Making the Shift is inspired by the work of Dr. David Hawkins’ Map of Consciousness, attachment theory, and somatic meditation. But at its core, Conscious Relating isn’t about chasing the typical self-help fantasy of “happily ever after.”
It’s not just another tool to fix your dating life or perfect your partnership. It goes deeper than that. It asks:
What is your relationship with life itself?
Because how you meet life—your presence, your patterns, your beliefs—ripples through every relationship you touch: with a lover, a parent, a child, a friend, a colleague, even a stranger.
This work doesn’t bypass the messy, real-time dynamics of intimacy. In fact, that’s exactly where the work happens. But we keep our eye on something deeper—what Sages might call the common ground of being—that shared essence beneath all the roles we play.
Conscious Relating is about aligning with that ground. Remembering it.
And choosing, again and again, to bring more of our awareness to it.
When we do, our relationships become more than just containers for comfort or survival.
They become catalysts for evolution.
Put simply: if a relationship—romantic, familial, communal, or organizational—isn’t helping us grow, it tends to regress.
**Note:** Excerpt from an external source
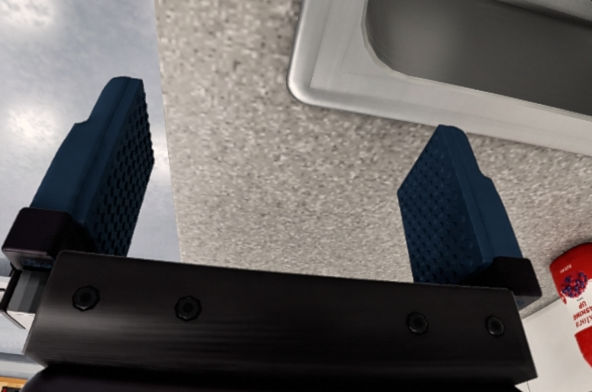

We fall into co-dependence. We stagnate.
And in group dynamics, when individuals avoid doing their inner work, the group becomes what we might call a lazy tribe—comfortable, perhaps, but unawake.
This path isn’t about perfection.
It’s about presence—and the courageous willingness to grow into something greater, together.
Understanding Attachment: From Wounding to Wholeness
Our patterns in love didn’t begin in adulthood.
They were etched early—through the nervous systems of caregivers, the unspoken rules of closeness, and the emotional landscapes we learned to survive in.
At the heart of conscious relating is a deeper understanding of attachment systems—how we bond, how we protect ourselves, and how we unconsciously repeat what’s familiar.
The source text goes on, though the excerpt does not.